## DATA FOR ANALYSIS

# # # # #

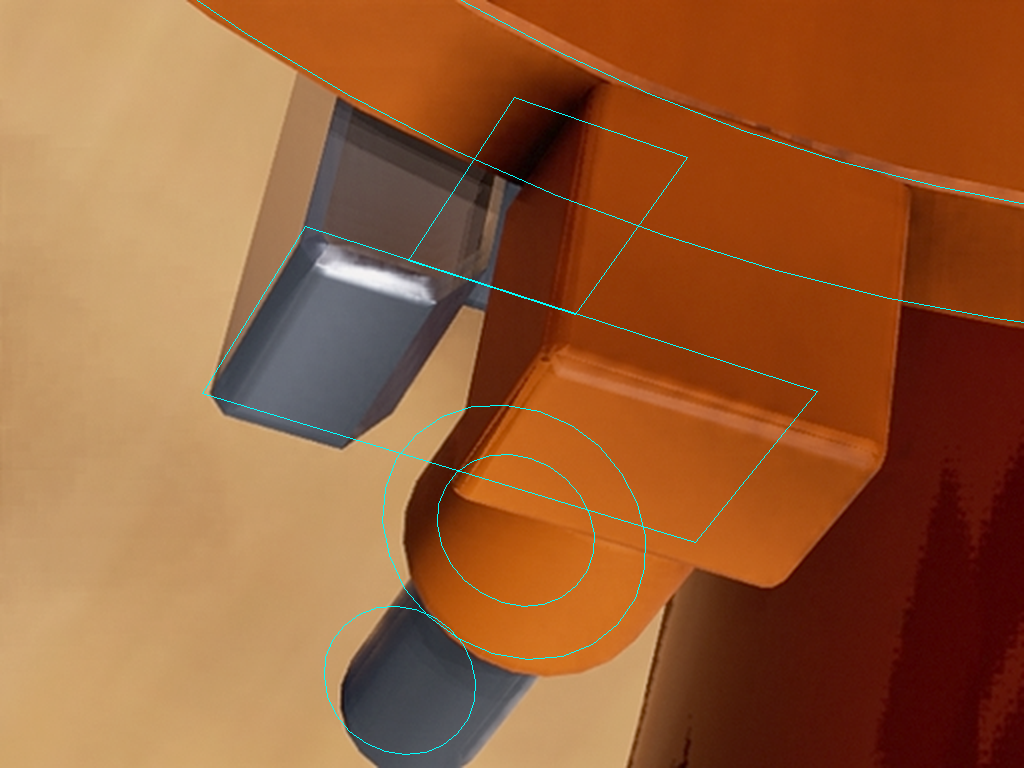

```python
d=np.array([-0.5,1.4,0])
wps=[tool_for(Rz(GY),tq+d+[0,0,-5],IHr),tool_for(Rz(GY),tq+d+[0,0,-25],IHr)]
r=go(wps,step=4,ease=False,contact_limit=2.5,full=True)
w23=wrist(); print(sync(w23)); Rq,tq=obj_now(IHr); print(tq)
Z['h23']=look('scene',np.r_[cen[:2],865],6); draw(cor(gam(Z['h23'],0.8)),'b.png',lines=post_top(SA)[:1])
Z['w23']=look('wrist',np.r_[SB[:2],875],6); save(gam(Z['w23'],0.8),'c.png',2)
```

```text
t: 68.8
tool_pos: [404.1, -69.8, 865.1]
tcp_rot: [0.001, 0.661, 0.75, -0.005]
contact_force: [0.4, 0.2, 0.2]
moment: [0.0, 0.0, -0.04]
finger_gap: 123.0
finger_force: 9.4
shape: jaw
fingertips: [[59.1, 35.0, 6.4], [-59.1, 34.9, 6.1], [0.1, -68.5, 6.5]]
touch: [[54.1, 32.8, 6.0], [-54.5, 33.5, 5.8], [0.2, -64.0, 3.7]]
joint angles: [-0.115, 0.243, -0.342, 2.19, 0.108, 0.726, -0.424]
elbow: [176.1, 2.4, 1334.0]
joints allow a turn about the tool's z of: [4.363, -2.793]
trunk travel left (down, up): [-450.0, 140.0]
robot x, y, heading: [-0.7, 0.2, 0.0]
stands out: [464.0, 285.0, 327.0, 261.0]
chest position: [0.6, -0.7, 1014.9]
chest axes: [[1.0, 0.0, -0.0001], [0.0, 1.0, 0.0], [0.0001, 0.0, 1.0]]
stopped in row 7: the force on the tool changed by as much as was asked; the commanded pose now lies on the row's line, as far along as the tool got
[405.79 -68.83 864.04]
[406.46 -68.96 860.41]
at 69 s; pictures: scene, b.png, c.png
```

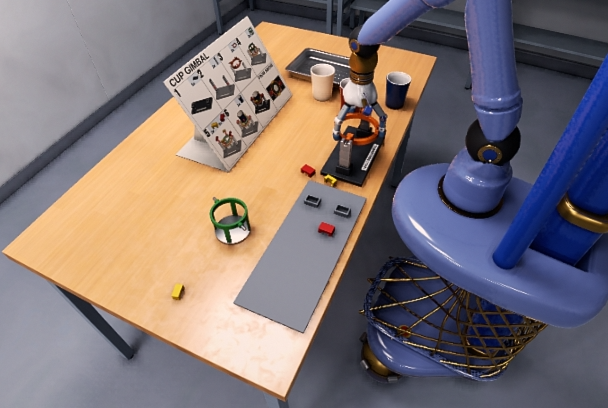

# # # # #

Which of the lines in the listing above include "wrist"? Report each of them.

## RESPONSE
w23=wrist(); print(sync(w23)); Rq,tq=obj_now(IHr); print(tq)
Z['w23']=look('wrist',np.r_[SB[:2],875],6); save(gam(Z['w23'],0.8),'c.png',2)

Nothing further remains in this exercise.